O Dr. Sudbo e colegas reduziu seu foco a 454 povos com cancro oral e 454 outro sem tais malignidades combinadas para a idade e o sexo. Todos os indivíduos tiveram uma história do fumo pesado.

“Especificamente, nós procurávamos associações entre o uso a longo prazo de tradicional, non-COX-2-specific NSAIDs e o risco de cancro oral, desde que os trabalhos anteriores sugeriram que estas drogas pudessem abaixar riscos para outras malignidades, tais como o cancro do cólon,” o Dr. explicado Scott M. Lippman do co-pesquisador, a cadeira de Ellen F. Knisely Distinto e o presidente do departamento da prevenção do cancro clínica no centro do cancro do M.D. Anderson.

De facto, os pesquisadores encontraram uma correlação: Os adultos que eram NSAIDs prescrito tal como aspirin, ibuprofeno, naproxen, indomethacin, piroxicam, e ketoprofen por 6 meses ou mais (mais deles durante mais tempo períodos, com os 88 por cento que tomam NSAIDs para 5 anos ou mais) estavam em um risco abaixado 53 por cento para as malignidades orais comparadas com as aquelas que não tomaram as drogas a longo prazo.

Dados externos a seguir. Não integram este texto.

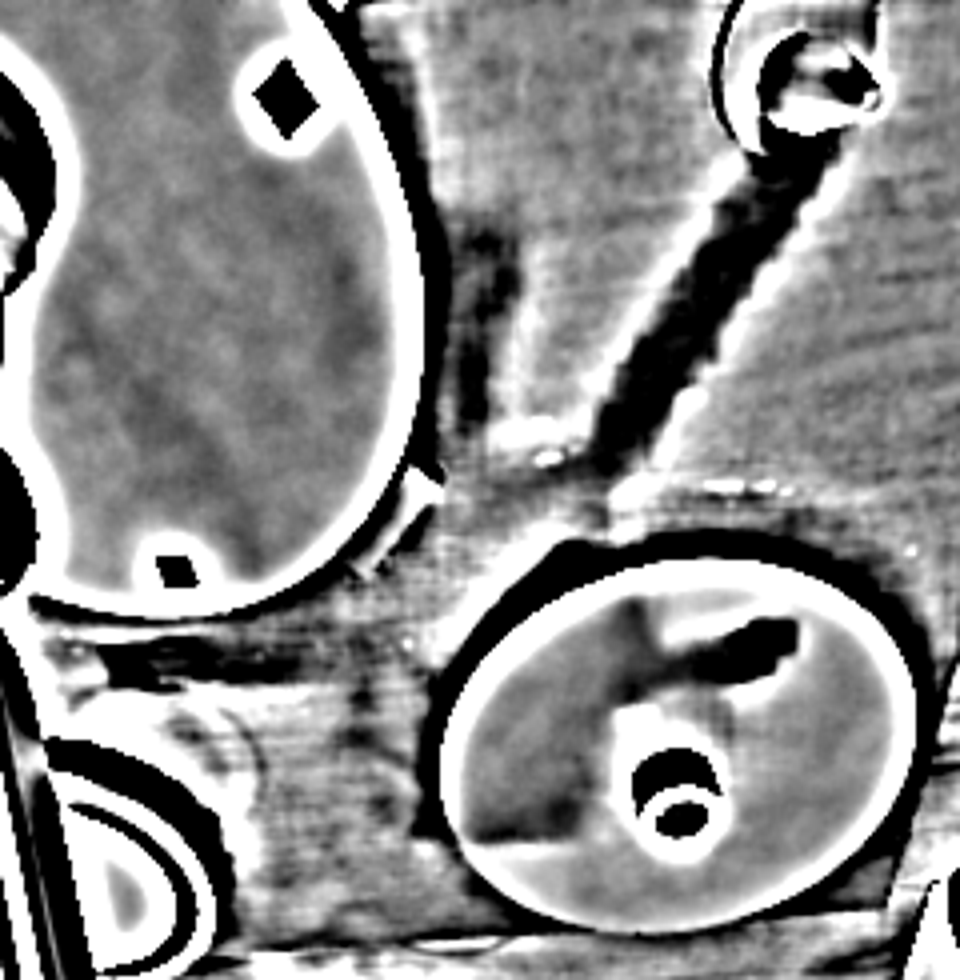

“Mas havia encontrar de confusão,” o Dr. Sudbo disse. “Mesmo que as drogas pareceram proteger usuários do cancro oral, nós não vimos nenhum macacão adicionado do benefício em termos da prolongação da vida nem reduzimos a mortalidade. Tão algo derrubava potencial o balanço a outra maneira.”

Escavar mais profunda, identificaram aquele “algo” como a doença cardiovascular: De acordo com o estudo, o uso a longo prazo de NSAIDs tradicional, à exceção da cardiovascular-dose aspirin, dobrou o risco dos usuários para a morte cardiovascular.

Este tipo de risco elevado do coração tinha sido notado já com uma subclasse de NSAIDs chamou os inibidores COX-2, as drogas como Vioxx agora-recordado e o Bextra e um terceiro (ainda) analgésico disponível, Celebrex, que visam uma enzima específica ligada à inflamação.

“Mas nossos dados apoiam o movimento recente do FDA pôr uma etiqueta de advertência sobre a classe inteira de medicamentações de NSAID, à exceção de aspirin - etiquetando esse alertas consumidores que o uso a longo prazo destas drogas pôde levantar seu risco cardiovascular,” o Dr. Lippman disse.

Os investigador forçaram que o estudo tem suas limitações. Primeiramente, o NSAIDs usado no estudo estava disponível aos noruegueses através da prescrição somente, e não é claro se as dosagens usadas pelos participantes da avaliação eram similares na força aos produtos legais americanos populares como Aleve (naproxen), Motrin (ibuprofeno), ou Advil (ibuprofeno).

Além, o Dr. Dannenberg e o Dr. J. Jack Lee do co-autor, professor da bioestatística no centro do cancro do M.D. Anderson, forçaram que embora os dados eles mesmos fossem recolhidos em perspectiva, o estudo permanece um esforço relativamente pequeno, retrospectivo. “É resistente fazer generalizações arrebatadoras até que os resultados estejam confirmados por muito maior, experimentações em perspectiva,” eles disse.

Assim, pôde o uso a longo prazo de NSAIDs tradicional ainda ser direito para alguns povos - de acordo com os investigador do estudo, uma avaliação cuidadosa do risco-benefício é exigida, e aquela é uma pergunta deixada melhor a um paciente e a seu doutor.